Now we have Jacob Zuma stumbling his own way into a political cul de sac. I have some sympathy for the dilemma which he, and  the whole ANC, faced in the early nineties .They returned from exile and prison with no money to accommodate thousands of jobless members and their families. They had to prepare for the protracted Codesa negotiations and the even more costly national election that followed.

Where to find the money? My assertion will surely be denied, but I have no doubt in my own mind that this need was the underlying reason for the arms deal. Everyone knows the arms bazaar pays fat kickbacks.
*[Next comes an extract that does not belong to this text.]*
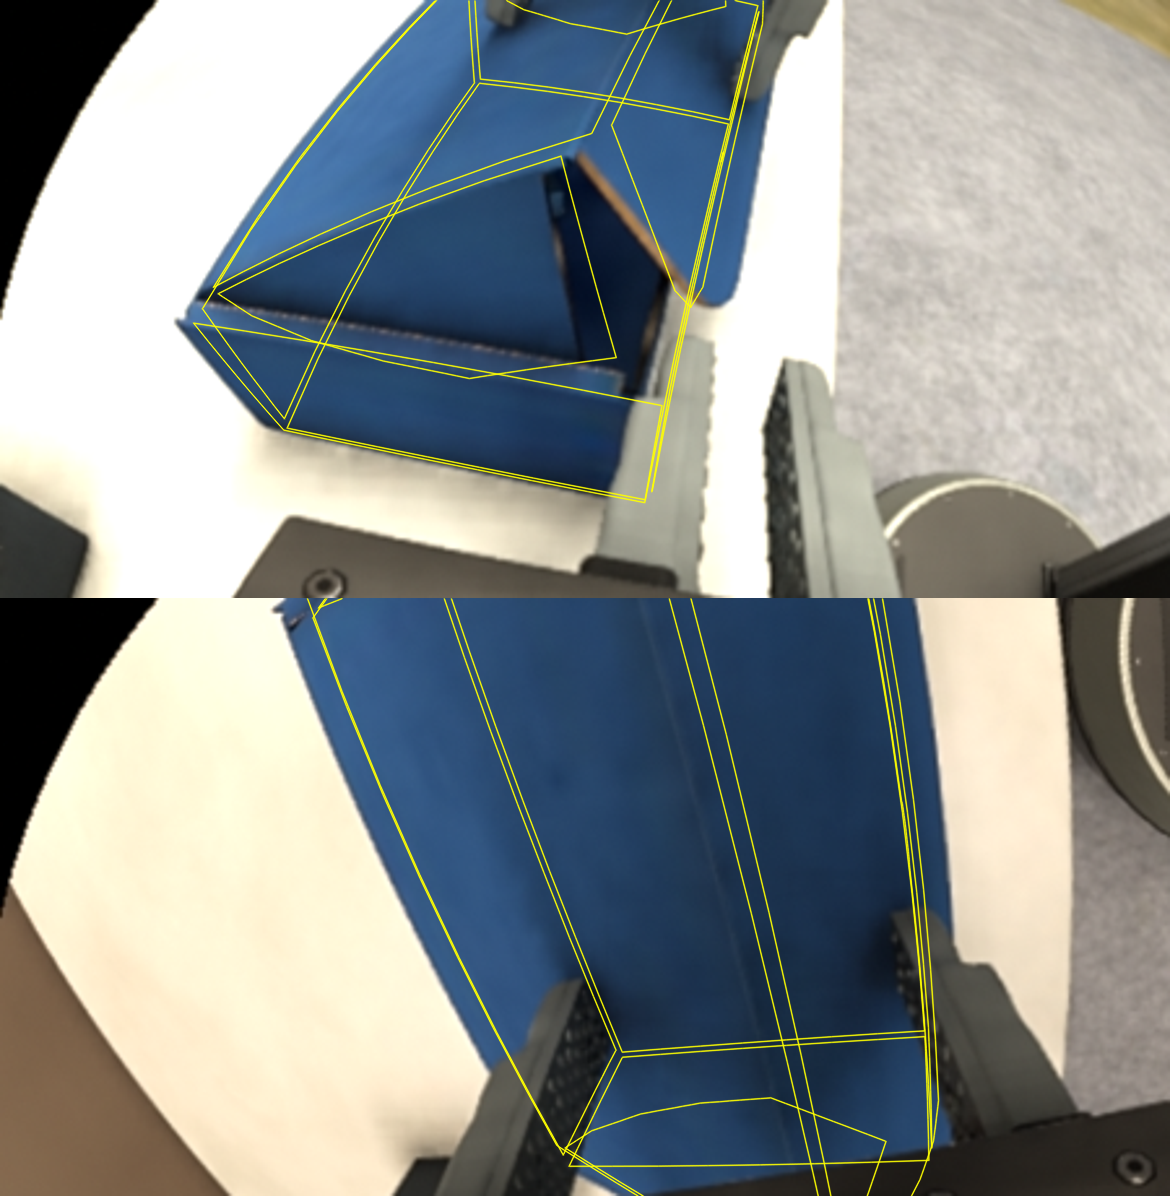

Fancy warships, submarines and jet fighters must have been far down the ANC's crowded priority list, but they needed money urgently.

So did poor Jacob Zuma. He was deployed early on to end the civil war raging in KwaZulu/Natal, which to the country's eternal gratitude he did. But it meant taking a ministerial job in the provincial legislature at a monthly salary of about R30 000. Not enough for a polygamous man with many wives and a vast retinue of children and other dependant relatives.

So, as Shabir Shaikh told judge Hillary Squires at his own trial, Zuma came to him in desperation saying he couldn't come out and would have to leave politics and find a job.

To which Shaikh replied in words which effectively said: Don't do that, boss, we'll take care of you.

What does the future hold?

And so Zuma took his first step into the quicksand of corruption. And he has been sinking deeper into it ever since. Once he was elevated to the presidency, he set about ring-fencing himself into a protective circle of loyalists occupying every position and controlling every democratic institution that might threaten him with exposure and prosecution - with the notable exception of the Public Protector.

It has meant the core of the administration has been sucked into that quicksand along with Zuma. They form a coalition of the useless, a gaggle of  ANC toadies, SA Communist Party carpetbaggers and a broken Congress of South African Trade Unions, all pulling in different directions and going nowhere. Which is why the state of the nation address was such a mishmash of unrelated issues.

So what does the future hold? Things can only get worse, especially on the economic front. The Treasury is already out of money and I reckon we shall hit the wall around this time next year when the rating agencies rate hit us with junk status ratings. That will be slap-bang in the face of the local government elections.

But the key factor is that there are still good, sensible people in the ANC who know what needs to be done, just as there were verligtes in the old NP. If we are to be saved from a Grecian fate, the ANC will have to come up with its own FW de Klerk who can build a new coalition to chart a positive course for recovery.